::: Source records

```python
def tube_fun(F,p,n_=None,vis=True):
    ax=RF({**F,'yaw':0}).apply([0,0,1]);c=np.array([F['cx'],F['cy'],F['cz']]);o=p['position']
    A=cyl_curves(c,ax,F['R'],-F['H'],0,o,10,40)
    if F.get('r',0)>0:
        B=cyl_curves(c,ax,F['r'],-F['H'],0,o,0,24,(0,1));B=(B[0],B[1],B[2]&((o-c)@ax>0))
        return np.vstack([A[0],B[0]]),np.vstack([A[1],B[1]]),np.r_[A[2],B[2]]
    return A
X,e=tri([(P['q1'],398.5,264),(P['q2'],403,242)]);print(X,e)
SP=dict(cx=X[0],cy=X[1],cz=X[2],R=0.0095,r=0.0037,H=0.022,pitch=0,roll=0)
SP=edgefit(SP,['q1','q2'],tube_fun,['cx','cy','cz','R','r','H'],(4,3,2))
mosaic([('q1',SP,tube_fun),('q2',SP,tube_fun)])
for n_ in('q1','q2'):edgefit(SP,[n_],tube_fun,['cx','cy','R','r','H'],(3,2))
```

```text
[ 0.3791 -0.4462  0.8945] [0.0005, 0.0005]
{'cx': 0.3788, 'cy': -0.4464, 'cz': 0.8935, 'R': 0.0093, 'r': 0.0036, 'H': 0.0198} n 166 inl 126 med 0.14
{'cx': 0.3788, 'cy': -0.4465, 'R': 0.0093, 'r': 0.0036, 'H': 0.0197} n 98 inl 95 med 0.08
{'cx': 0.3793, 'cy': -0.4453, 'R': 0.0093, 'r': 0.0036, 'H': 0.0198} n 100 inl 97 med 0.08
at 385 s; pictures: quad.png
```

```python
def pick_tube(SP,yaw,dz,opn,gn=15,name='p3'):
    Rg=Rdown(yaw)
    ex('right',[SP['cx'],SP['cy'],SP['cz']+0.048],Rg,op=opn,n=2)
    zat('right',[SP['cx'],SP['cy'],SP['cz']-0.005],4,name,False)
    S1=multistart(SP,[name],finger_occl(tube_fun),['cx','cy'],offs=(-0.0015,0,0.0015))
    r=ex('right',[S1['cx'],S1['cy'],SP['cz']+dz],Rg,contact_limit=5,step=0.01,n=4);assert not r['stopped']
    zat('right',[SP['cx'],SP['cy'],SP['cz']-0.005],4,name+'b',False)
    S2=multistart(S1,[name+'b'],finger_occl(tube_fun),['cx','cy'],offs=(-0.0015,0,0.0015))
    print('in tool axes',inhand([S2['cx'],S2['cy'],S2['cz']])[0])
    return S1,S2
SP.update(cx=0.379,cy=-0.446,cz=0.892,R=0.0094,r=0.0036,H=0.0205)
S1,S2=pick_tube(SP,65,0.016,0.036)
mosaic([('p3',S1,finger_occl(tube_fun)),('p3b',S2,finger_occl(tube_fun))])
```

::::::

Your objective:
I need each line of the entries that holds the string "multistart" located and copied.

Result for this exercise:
    S1=multistart(SP,[name],finger_occl(tube_fun),['cx','cy'],offs=(-0.0015,0,0.0015))
    S2=multistart(S1,[name+'b'],finger_occl(tube_fun),['cx','cy'],offs=(-0.0015,0,0.0015))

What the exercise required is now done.